SnapRAID is a recent entry in the well populated set of not standard RAID solutions for disk arrays.
The main factor to categorize the existing solutions is when the redundancy information is updated. In realtime redundancy solution the redundancy data is updated in realtime, without an explicit action of the user. Just like RAID. In snapshot redundancy solutions the redundancy data is updated only upon explicit requests from the user. Just like a Backup.
Other important factors are the support of some form of integrity checksum to avoid silent data corruption, if you can use already filled disk, if you can recover your data from not broken disks when you get too many failures to have a full recover, and if all your disks are spinning when reading.
The main solutions available are:
- unRAID - Commercial and OpenSource GPL2 solution. A modified version of the Linux Reiserfs filesystem with realtime redundancy. No integrity checksum is supported.
- FlexRAID - Commercial and proprietary C++/Java application for Windows, with some limited support for Linux. It supports both snapshot redundancy and realtime redundancy. File level integrity checksum is supported.
- disParity - Proprietary .NET application for Windows supporting snapshot redundancy. File level integrity checksum is supported.
- ZFS - OpenSource filesystem (but GPL incompatible) with realtime redundancy. Block level integrity checksum is supported.
- Btrfs - OpenSource filesystem GPL2 with realtime redundancy. Rumors say here and here that it will support RAID5/6 redundancy. Block level integrity checksum is supported.
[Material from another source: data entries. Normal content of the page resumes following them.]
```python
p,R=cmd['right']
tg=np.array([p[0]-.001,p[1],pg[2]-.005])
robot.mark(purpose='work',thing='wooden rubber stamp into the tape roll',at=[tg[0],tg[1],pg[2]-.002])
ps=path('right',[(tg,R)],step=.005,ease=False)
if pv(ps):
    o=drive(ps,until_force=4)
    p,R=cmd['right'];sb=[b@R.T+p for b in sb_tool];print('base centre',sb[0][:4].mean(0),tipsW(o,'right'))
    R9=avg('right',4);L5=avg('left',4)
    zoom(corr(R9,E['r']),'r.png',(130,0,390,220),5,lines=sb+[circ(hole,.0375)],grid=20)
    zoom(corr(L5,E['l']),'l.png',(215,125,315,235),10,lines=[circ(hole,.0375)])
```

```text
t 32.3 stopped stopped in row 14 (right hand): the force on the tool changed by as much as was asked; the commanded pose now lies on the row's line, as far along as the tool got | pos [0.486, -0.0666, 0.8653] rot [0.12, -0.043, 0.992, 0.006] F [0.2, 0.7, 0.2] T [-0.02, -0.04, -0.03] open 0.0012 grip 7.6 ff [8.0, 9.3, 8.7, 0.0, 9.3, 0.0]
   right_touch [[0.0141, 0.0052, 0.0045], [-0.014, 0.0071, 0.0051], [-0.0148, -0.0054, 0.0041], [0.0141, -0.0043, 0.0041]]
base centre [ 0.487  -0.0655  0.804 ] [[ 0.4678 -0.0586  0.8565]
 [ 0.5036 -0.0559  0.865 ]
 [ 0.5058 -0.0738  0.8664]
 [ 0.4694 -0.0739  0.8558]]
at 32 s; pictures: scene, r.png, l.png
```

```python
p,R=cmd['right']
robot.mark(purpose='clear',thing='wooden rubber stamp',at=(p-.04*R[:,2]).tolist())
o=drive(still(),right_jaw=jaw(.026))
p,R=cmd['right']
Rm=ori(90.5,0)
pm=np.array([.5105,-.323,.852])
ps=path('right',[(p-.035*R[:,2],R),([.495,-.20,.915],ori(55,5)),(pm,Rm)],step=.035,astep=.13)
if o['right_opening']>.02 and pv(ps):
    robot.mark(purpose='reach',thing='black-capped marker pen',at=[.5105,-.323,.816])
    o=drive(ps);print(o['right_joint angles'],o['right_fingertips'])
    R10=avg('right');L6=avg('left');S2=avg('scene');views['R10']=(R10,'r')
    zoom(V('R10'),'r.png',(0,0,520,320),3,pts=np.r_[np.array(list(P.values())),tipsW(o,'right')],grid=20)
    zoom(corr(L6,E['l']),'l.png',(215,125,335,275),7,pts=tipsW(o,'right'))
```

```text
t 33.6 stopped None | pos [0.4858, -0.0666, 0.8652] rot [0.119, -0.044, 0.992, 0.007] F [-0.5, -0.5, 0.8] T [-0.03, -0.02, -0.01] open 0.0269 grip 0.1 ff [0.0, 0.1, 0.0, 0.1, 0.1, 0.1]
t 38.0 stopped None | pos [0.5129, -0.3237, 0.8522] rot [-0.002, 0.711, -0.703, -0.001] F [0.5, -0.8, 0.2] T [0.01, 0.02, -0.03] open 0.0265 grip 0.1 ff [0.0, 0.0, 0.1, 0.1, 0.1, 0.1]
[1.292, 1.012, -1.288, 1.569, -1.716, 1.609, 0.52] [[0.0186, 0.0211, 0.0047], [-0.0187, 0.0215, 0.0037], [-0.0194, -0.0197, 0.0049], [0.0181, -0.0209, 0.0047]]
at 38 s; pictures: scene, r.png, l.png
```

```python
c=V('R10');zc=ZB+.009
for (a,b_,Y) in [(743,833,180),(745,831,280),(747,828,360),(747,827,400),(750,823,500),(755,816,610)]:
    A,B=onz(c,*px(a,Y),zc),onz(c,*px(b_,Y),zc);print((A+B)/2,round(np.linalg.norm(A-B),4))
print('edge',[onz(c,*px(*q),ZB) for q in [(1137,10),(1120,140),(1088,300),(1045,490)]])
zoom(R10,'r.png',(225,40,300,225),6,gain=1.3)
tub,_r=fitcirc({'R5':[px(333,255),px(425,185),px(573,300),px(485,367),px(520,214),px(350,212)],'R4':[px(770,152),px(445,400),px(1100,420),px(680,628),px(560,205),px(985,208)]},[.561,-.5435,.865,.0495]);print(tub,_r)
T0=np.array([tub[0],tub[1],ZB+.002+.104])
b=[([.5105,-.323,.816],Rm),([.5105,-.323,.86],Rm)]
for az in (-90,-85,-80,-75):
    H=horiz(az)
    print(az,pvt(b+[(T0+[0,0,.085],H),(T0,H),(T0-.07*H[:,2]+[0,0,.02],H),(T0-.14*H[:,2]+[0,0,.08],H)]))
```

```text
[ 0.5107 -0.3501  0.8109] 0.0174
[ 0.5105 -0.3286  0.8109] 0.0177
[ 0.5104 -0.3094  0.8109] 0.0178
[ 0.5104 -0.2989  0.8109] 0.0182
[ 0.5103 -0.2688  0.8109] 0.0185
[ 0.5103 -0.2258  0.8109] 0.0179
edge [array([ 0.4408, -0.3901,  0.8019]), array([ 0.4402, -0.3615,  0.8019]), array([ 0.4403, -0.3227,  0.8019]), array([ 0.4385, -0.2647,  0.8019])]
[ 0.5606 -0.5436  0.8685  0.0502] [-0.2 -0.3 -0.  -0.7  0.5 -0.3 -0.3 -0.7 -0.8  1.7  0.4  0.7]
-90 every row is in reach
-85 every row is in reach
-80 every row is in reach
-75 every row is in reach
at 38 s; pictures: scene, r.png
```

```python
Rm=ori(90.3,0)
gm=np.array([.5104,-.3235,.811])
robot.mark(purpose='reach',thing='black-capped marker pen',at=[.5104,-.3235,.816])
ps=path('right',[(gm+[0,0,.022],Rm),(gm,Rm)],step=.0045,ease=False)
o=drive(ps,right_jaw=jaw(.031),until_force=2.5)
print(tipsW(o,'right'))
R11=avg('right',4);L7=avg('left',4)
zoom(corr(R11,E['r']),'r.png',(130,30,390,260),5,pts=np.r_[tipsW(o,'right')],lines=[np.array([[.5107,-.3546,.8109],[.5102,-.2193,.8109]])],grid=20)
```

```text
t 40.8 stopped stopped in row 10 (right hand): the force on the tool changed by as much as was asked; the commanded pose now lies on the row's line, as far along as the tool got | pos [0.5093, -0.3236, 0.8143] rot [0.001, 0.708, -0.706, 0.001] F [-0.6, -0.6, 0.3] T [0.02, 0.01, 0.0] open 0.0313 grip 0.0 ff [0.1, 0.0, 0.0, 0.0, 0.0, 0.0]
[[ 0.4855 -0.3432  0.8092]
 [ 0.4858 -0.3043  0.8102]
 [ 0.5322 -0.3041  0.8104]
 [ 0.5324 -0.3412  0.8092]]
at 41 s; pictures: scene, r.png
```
- Storage Spaces - The last contender from Microsoft, and integrated into Windows 8. Proprietary with realtime redundancy. Checksumming is not supported, but it could be provided by ReFS. But with some limitations.
None of them fulfilled my needs of reliability, integrity and licensing for a backup solution for my disk array. So, SnapRAID is born!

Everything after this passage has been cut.